Um bom sistema de gestão conecta esse aprendizado ao propósito institucional. Reuniões curtas, gestão visual e ciclos de reflexão tornam os problemas visíveis e resolvíveis. A governança passa a ser instrumento de aprendizado, não de controle. Quando esse modelo amadurece, surge uma cultura de colaboração e curiosidade intelectual. Produtividade deixa de ser resposta à pressão e se torna consequência natural de organizações que aprendem e mantêm o foco no que importa: o valor para o paciente.
Liderança e aprendizado contínuo
A liderança é o elo que transforma princípios em prática. Líderes lean não controlam, ensinam. Criam condições para que as equipes pensem cientificamente sobre o trabalho e resolvam problemas na origem. O papel do líder é desenvolver a capacidade das pessoas para melhorar o sistema. Ele não dá respostas, faz perguntas que estimulam raciocínio e reflexão. Cada problema é tratado como oportunidade de aprendizado, não como falha a punir.

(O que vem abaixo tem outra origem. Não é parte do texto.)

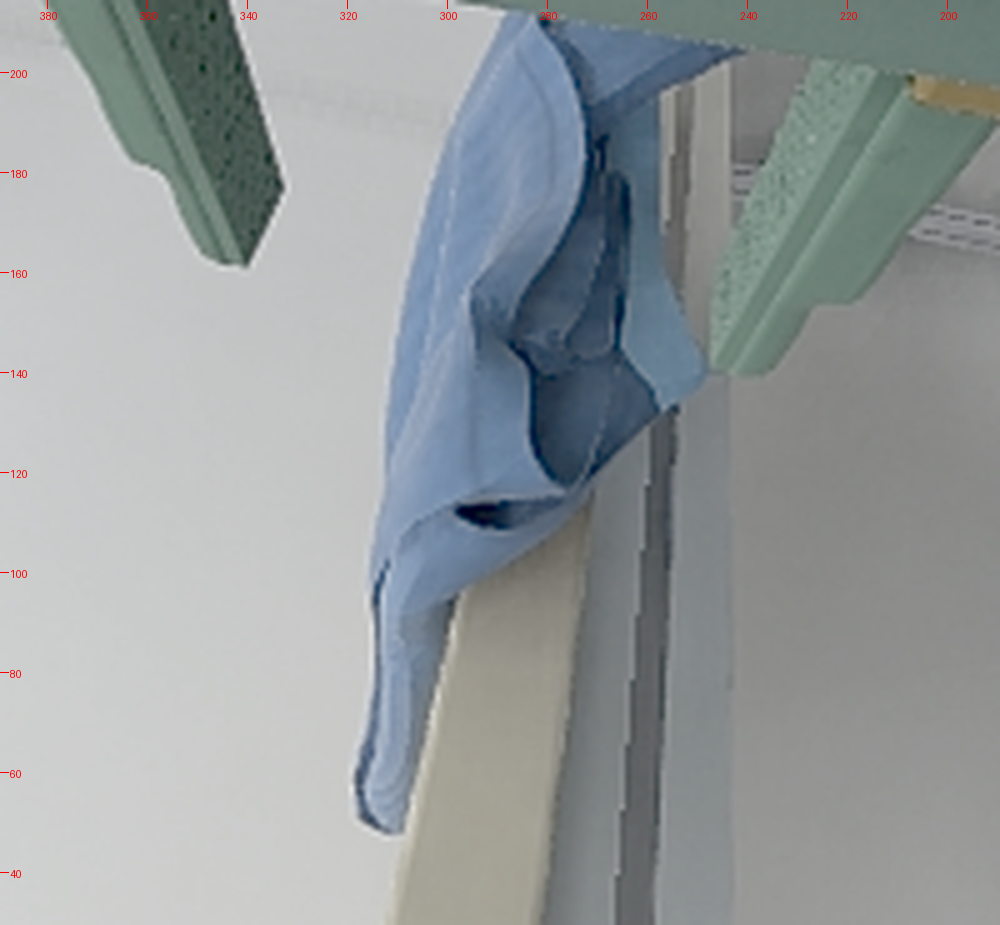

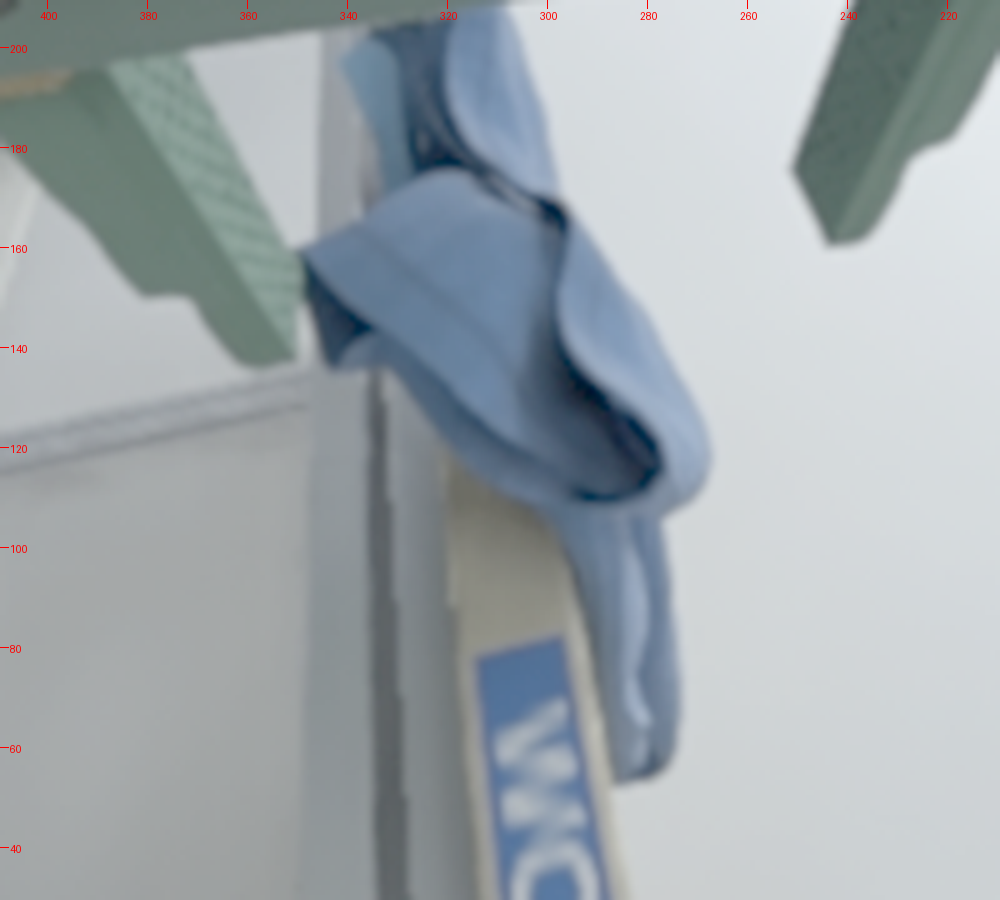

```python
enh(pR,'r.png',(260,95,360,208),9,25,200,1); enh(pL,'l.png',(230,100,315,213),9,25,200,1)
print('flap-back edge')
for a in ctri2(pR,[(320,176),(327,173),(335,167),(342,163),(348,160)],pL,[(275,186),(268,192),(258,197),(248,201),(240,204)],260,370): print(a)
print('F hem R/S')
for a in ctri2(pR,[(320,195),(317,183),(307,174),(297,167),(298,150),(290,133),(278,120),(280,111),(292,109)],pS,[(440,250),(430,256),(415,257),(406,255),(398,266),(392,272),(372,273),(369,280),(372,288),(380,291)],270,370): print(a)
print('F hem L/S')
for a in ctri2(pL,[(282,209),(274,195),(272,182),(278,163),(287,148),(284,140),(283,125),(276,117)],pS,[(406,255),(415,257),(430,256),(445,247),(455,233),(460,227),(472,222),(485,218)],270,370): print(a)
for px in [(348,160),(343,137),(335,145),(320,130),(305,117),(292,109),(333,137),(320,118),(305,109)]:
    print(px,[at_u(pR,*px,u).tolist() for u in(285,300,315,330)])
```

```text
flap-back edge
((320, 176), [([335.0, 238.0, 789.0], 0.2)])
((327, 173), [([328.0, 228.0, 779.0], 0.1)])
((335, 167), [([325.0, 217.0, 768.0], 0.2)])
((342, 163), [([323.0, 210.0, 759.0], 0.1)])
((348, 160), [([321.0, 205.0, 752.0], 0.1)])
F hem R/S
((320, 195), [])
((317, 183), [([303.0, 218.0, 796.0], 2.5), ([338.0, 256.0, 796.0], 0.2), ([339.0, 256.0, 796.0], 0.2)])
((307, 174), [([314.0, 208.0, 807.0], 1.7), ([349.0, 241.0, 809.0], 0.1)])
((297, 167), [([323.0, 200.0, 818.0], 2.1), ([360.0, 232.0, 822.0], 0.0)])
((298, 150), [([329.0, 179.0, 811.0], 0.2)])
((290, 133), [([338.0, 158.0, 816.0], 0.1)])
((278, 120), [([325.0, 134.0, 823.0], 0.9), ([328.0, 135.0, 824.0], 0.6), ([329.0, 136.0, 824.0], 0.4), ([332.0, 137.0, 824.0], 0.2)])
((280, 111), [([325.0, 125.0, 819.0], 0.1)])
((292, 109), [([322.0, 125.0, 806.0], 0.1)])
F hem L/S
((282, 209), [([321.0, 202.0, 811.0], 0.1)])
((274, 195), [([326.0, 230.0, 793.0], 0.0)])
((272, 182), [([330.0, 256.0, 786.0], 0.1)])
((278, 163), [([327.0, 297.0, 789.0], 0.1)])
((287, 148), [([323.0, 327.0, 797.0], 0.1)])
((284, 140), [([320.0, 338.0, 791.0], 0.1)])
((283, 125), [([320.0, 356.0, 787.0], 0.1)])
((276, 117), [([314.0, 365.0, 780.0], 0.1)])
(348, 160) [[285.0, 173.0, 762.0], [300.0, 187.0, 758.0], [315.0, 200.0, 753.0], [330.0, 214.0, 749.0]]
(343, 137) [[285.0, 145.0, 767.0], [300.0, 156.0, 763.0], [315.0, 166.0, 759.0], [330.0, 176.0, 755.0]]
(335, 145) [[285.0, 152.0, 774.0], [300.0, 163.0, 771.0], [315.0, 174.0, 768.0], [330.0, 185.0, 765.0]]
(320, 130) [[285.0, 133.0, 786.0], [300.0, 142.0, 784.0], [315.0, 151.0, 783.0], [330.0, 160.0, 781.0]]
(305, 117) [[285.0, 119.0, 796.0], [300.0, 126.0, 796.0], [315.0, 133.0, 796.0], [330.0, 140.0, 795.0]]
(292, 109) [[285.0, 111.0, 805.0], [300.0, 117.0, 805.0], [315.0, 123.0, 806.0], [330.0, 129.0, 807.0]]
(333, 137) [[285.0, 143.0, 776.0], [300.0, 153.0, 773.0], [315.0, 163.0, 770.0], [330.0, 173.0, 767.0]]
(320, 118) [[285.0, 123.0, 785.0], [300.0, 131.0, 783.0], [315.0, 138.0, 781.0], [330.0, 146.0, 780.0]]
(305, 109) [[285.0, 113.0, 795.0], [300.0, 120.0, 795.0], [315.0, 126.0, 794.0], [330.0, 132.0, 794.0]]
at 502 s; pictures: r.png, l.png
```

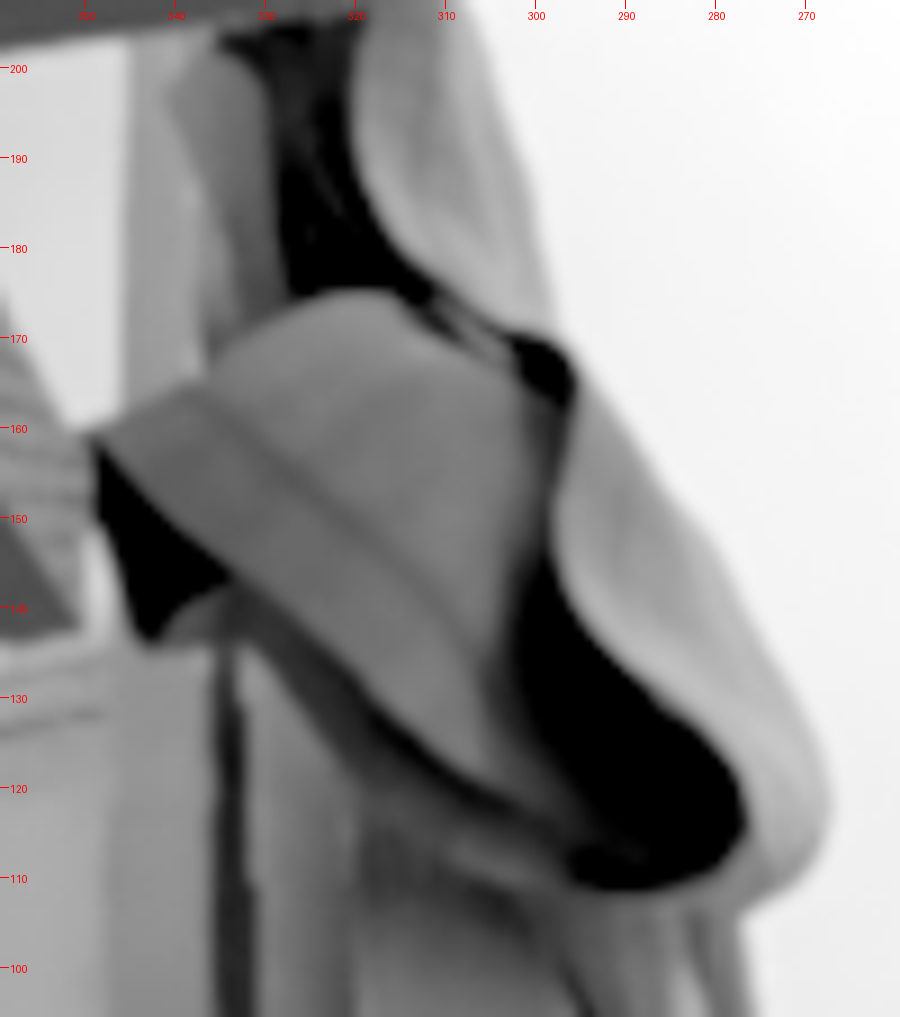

Essa liderança se expressa pela presença. Estar no gemba, observar o trabalho real, compreender o contexto e apoiar as equipes fazem parte da rotina diária. Ao alinhar propósito e operação, o líder transforma a gestão em aprendizado coletivo. Quando a liderança é exercida com método e exemplo, o aprendizado se torna sistêmico. Cada equipe ganha autonomia para identificar causas, testar soluções e compartilhar conhecimento. A cultura de melhoria contínua se enraíza, sustentando qualidade, segurança e produtividade como partes do mesmo compromisso com o paciente.
A liderança lean não é um cargo, é uma competência organizacional. É ela que mantém a coerência entre propósito e execução, assegurando que cada decisão avance na direção certa: gerar valor real para o paciente.
Afinando a orquestra da saúde
Produtividade, qualidade e segurança são dimensões de um mesmo sistema. Quando se fortalecem mutuamente, formam a base de um modelo de saúde capaz de sustentar valor, confiança e propósito ao longo do tempo. Mais do que um método de melhoria, a gestão lean representa uma forma de pensar e praticar gestão. Ela permite enxergar o sistema de saúde como um fluxo integrado de criação de valor, em que cada decisão, processo e profissional contribui para o mesmo objetivo: cuidar com eficiência, segurança e respeito.
O futuro da saúde será determinado menos pela tecnologia e mais pela maturidade com que as instituições aprendem e aprimoram o próprio trabalho. Organizações que unem pensamento e prática lean constroem resiliência, melhoram resultados clínicos e consolidam uma cultura em que aprender e cuidar são dimensões do mesmo ato. Em última instância, o lean é uma prática de lucidez diante da complexidade. Ele ajuda a alinhar esforços, eliminar ruídos e manter a clareza necessária para que o cuidado continue sendo, ao mesmo tempo, o propósito e o resultado de todo o trabalho.